Frank, görüşünün olumlu olduğunu ve otuz bir, otuz dakikalık pozlamalarının her birinde FWHM ile 1.7 ila 2.3 star arasında yıldız boyutları ürettiğini bildirdi. Bu görüntüdeki yıldızların büyüklüğüne dikkat edin - çok küçük ve sıkıdırlar. Bu oldukça iyi görmenin bir teyidi!

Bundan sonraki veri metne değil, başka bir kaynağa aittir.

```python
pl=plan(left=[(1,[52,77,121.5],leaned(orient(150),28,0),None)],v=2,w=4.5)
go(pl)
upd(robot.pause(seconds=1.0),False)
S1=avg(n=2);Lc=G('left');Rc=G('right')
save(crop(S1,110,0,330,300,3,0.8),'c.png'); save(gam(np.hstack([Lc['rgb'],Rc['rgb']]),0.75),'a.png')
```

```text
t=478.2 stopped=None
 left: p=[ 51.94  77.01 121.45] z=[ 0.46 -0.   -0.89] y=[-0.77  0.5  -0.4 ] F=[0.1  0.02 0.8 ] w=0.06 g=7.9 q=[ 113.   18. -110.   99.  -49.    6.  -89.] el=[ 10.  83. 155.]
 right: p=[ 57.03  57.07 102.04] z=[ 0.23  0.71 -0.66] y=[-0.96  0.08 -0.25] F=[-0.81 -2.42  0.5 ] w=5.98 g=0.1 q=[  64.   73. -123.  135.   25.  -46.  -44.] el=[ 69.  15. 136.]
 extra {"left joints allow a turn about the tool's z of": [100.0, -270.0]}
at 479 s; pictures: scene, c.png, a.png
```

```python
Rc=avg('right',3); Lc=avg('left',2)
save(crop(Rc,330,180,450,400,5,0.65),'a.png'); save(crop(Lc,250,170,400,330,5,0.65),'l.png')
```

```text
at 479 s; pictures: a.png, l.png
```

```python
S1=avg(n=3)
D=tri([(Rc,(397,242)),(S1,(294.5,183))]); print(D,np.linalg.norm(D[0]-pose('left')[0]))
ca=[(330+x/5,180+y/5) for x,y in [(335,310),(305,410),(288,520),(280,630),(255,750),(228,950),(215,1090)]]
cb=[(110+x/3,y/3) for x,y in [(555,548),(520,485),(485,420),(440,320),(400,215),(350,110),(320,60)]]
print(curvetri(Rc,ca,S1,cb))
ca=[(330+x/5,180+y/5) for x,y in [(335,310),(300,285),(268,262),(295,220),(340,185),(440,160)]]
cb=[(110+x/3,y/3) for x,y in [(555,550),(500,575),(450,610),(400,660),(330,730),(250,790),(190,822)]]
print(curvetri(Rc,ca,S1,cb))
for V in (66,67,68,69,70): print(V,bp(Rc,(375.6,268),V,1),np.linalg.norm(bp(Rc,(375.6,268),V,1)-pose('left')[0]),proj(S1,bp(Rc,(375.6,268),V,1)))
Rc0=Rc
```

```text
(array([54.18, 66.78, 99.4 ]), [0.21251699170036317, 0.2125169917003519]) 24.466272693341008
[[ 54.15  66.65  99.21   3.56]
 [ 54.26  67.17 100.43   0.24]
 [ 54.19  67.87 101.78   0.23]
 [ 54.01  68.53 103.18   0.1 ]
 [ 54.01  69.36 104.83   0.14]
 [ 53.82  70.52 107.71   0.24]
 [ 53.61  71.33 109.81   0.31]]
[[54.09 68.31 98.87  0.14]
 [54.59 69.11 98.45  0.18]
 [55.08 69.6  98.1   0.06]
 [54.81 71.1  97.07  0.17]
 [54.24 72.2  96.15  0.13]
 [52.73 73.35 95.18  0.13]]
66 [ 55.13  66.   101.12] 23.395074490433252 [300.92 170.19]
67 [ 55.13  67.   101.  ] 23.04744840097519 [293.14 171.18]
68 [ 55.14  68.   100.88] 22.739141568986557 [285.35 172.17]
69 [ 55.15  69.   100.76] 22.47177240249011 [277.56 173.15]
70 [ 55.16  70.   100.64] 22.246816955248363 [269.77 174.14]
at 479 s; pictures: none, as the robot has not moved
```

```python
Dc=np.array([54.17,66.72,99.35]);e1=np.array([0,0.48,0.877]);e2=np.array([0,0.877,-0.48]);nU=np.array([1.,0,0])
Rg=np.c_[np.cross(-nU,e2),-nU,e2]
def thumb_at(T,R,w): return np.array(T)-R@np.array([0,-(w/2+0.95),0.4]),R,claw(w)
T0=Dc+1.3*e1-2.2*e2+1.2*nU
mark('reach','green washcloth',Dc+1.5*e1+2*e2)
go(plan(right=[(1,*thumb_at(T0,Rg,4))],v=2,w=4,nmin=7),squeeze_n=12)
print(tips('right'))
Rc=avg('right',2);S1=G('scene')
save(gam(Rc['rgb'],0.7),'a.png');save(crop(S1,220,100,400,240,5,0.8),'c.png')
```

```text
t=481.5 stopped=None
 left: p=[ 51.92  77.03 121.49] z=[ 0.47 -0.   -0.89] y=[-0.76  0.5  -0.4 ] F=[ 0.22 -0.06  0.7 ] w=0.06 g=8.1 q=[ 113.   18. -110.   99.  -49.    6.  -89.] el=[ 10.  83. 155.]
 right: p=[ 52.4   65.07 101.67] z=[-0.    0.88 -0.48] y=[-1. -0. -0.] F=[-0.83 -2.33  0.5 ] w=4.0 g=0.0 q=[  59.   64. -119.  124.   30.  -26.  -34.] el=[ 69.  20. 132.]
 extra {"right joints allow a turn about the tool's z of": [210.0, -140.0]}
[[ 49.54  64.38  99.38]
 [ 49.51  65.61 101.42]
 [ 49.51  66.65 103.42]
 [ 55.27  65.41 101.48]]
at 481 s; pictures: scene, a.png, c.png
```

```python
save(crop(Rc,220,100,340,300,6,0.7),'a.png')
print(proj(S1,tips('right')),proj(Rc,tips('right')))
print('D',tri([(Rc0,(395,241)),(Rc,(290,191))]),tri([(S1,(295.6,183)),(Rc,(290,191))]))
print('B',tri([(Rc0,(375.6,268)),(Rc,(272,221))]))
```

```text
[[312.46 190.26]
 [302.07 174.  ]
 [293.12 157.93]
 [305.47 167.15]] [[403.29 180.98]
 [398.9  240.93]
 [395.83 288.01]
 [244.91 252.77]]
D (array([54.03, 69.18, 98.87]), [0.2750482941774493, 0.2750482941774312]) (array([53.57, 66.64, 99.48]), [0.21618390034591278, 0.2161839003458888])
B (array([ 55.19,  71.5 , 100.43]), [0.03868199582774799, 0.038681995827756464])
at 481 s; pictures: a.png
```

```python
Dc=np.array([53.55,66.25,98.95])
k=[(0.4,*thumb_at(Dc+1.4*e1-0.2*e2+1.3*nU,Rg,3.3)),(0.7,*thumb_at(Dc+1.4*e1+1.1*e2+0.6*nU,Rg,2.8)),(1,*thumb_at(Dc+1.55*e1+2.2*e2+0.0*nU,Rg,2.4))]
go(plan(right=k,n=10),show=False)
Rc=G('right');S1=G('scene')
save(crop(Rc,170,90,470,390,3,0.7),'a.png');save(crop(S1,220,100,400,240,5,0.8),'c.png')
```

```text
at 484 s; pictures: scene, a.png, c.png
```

Bu arada, bu resimdeki renkler yapay. Yerel gece ışık kirliliğinden rahatsız olan birçok gökbilimci gibi Frank, fotoğraflarını yalnızca belirli öğelerin yaydığı ışığın fotoğraf makinesinin dedektörüne ulaşmasına izin veren özel filtreler aracılığıyla açığa çıkardı. Bu örnekte, kırmızı Sodyum'u temsil eder, yeşil Hidrojeni tanımlar ve mavi Oksijen varlığını gösterir. Kısacası, bu resim sadece uzayda bu bölgenin neye benzediğini değil, neyin yapıldığını da gösteriyor.
Frank'in bu olağanüstü resmi, 2 - 4 Ekim 2006 arasında 6.3 mega piksel astronomik kamera ve 16 inç Ritchey-Chretien teleskopu kullanarak ürettiği de dikkat çekicidir.
Paylaşmak istediğiniz fotoğraflarınız var mı? Onları Space Magazine astrofotografi forumuna gönderin veya e-posta ile gönderin, Space Magazine'de bir tane öne çıkarabiliriz.